Unit 3 Checkpoint: Strategy and Planning
Covers Weeks 9–11: Opportunity Cost, Budgeting, Risk and Emergency Funds
Purpose
This checkpoint is a brief pause to help facilitators and learners see what concepts stuck and what might need another look before moving into the Economic Systems unit.
Key Concepts to Check
| Week | Core Idea | One-Sentence Summary |
|---|---|---|
| 9 | Opportunity Cost | Every choice means giving up the next-best alternative |
| 10 | Budgeting | A budget is a plan for how money will be used — before spending it |
| 11 | Emergency Funds | Saving extra money for unexpected events creates stability |
Quick Check Questions
- Opportunity Cost: If you spend $15 on a book instead of a game, what is the opportunity cost?

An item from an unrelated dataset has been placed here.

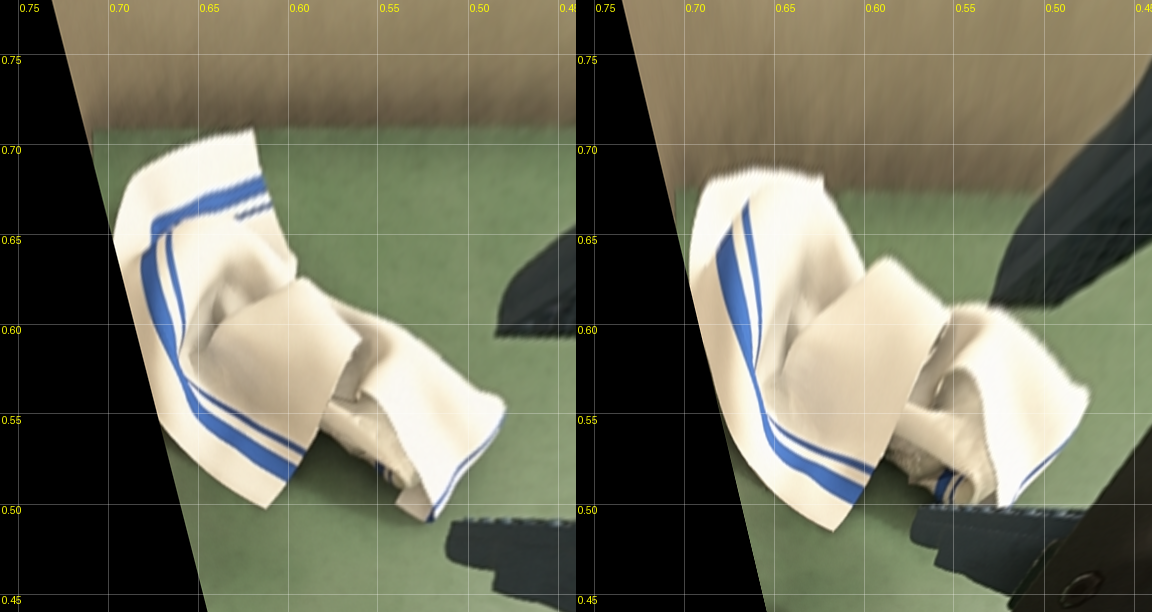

- Budgeting: What is a budget, and why is it more useful than just spending money as it comes?
- Emergency Fund: Why should an emergency fund be separate from regular savings?
- Connection: How does understanding opportunity cost (Week 9) make you a better budgeter (Week 10)?
- Application: If you had $50 and needed to create a budget with at least three categories, what would your categories be?
Facilitator Observation Checklist
After completing this unit, most learners should be able to:
- Define opportunity cost and identify it in a scenario
- Create a simple budget that divides money into categories
- Explain the difference between fixed and flexible expenses
- Describe what an emergency fund is and why it matters
- Adjust a budget when an unexpected expense occurs
- Connect budgeting to the consumer awareness skills from Unit 2
Practical Application Check
This unit is the most hands-on so far. Check whether learners can do the following, not just describe them:
- Divide a fixed amount of money into at least three categories
- Identify a tradeoff they made and explain what they gave up
- Describe what they would do if a surprise expense hit their budget
Reflection Activity (Optional)
Budget challenge: "You just received $30 as a gift. Create a quick budget: how would you split it between spending now, saving, and one other category of your choice?"
Think about it: "What is one tradeoff you have made in real life — not about money, but about time? What did you choose, and what did you give up?"
Discuss it: "Would you rather have a bigger budget with no emergency fund, or a smaller budget with an emergency fund? Why?"
Facilitator Notes
- This checkpoint should take 10–15 minutes.
- Unit 3 is where abstract concepts became practical skills. If learners can budget, identify tradeoffs, and understand emergency funds, they are well-prepared for the remaining units.
- Digital safety reminder: Briefly revisit Stop, Check, Protect with a too-good-to-be-true online deal scenario.
- The bridge to Unit 4: "You now know how to manage your own money. Next, you will learn about the bigger systems that everyone's money flows through — starting with banks."